Several ethnic community groups held a joint press conference Friday at Silicon Valley DeBug’s office on Lenzen Avenue and called on the council to veto Figone’s selection, if it is in fact Moore.

“We want to send a message to the City Council, Mayor Chuck Reed and ask that they re-open the process next week,” said Richard Konda, executive director of the Asian Law Alliance and DeBug’s chairperson. “Moore’s been here a while but most of us haven’t had any contact with him.”

Walter Wilson, who was representing the NAACP and the African American Community Services Center at Friday’s presser, said Figone failed to follow-through on her pledge to accept the information she was given at forums voicing the concerns of minority groups. Wilson added, however, that Moore “deserved credit” for steps he has taken as interim chief.

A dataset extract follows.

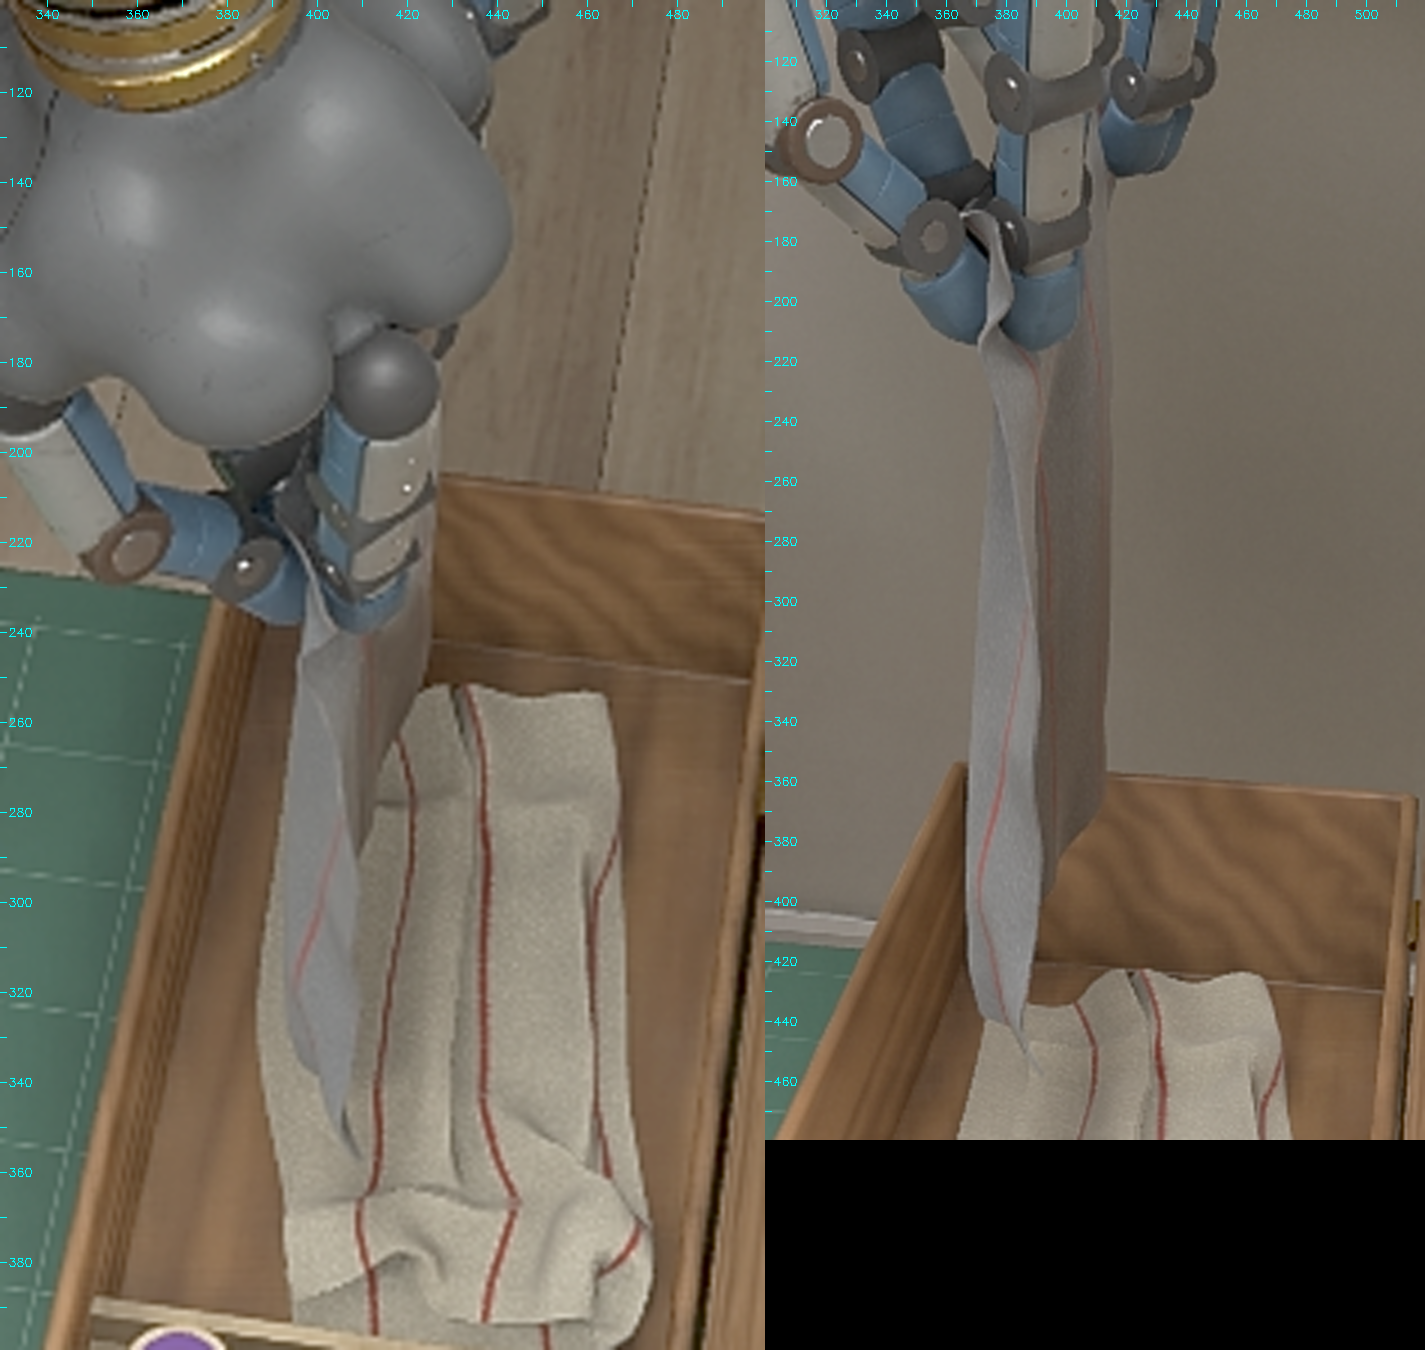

San Jose Councilmember Pete Constant said he understands not everyone will be happy with Figone’s decision, but he added she has gone “above and beyond the call of duty” in getting community input.

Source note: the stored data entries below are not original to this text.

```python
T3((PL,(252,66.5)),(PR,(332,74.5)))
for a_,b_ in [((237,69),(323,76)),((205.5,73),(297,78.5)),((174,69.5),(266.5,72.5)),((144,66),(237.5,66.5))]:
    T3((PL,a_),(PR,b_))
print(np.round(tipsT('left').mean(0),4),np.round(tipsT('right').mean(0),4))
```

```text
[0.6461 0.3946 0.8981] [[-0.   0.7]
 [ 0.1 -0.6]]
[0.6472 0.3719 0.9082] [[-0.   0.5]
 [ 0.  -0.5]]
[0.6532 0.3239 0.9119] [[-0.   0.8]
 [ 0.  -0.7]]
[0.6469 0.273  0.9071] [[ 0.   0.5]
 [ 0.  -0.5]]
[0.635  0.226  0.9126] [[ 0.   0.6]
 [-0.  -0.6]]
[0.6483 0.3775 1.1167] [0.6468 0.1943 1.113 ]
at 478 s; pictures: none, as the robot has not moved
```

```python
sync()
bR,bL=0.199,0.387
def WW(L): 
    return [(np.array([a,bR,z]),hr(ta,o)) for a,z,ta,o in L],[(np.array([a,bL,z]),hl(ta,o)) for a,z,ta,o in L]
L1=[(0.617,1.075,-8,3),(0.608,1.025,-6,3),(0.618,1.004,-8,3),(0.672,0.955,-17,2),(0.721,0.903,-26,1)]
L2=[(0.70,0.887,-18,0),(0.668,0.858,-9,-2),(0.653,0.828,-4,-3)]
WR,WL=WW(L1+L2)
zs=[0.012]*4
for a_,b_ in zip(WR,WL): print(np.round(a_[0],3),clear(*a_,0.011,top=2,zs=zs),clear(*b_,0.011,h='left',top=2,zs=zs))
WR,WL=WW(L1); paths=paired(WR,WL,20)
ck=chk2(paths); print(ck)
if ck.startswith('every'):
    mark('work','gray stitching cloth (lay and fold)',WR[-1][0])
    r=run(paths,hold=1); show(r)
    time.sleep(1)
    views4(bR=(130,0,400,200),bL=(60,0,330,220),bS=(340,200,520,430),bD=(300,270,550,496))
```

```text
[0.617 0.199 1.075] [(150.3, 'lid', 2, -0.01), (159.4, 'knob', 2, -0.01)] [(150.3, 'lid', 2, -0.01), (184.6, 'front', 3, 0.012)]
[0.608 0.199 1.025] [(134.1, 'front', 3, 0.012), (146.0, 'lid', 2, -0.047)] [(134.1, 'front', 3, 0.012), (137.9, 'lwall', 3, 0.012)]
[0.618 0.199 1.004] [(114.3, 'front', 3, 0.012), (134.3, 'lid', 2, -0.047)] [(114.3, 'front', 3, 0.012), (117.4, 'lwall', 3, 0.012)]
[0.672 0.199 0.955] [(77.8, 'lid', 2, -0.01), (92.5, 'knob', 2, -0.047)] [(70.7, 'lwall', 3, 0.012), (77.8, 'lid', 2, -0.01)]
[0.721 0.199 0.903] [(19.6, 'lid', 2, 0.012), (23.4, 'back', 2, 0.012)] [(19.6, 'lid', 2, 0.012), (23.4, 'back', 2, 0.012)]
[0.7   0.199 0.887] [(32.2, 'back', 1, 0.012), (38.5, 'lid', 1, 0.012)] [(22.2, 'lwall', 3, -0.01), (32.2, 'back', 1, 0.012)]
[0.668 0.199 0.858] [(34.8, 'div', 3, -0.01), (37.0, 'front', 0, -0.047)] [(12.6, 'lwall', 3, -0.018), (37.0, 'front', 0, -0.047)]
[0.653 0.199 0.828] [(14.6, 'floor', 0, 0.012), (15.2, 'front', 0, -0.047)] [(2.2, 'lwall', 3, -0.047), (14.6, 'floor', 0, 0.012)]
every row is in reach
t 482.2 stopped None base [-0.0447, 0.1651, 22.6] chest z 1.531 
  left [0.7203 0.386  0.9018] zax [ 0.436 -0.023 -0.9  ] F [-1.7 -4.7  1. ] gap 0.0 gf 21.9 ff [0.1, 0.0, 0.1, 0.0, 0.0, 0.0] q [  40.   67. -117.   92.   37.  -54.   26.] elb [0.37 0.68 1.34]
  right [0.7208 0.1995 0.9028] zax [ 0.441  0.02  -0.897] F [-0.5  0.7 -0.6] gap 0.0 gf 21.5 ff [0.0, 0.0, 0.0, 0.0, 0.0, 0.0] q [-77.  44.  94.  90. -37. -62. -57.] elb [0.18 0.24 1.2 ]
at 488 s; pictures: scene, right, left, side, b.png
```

“Their job is to help inform the decision, not make it,” Constant said.

While Moore has yet to comment on the situation, Batts took a defiant tone in his first interview since it was announced he was trying to leave Oakland just a year into a three-year deal.

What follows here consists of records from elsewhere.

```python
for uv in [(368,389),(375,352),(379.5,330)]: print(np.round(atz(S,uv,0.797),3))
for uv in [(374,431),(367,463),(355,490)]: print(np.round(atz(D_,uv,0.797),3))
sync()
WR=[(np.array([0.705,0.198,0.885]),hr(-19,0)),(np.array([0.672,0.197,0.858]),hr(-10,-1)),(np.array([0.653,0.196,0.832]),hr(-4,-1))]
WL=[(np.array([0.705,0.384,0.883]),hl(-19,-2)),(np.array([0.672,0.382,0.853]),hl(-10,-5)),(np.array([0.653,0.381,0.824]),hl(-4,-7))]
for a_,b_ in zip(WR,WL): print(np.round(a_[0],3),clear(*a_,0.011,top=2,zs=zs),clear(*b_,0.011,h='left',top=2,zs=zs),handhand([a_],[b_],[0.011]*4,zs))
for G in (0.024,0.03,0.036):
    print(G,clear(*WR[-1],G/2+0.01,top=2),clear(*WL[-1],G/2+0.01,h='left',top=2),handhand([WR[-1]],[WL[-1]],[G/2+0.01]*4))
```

“This police department is underfunded and is in need of the very basics to get the job done,” Batts said according to the Oakland Tribune, which also reported that Batts wanted to be quoted by name alone, not as the chief of police. Outrage over Batts’ attitude has resulted in restrained headlines such as this.

Here in San Jose, though, the attitude is one of optimism now that the process appears to be near completion. Mercury News columnist Scott Herhold offers praise for Figone’s selection. It shouldn’t be long until he offers a new column with his keys to success.

Josh Koehn is a former managing editor for San Jose Inside and Metro Silicon Valley.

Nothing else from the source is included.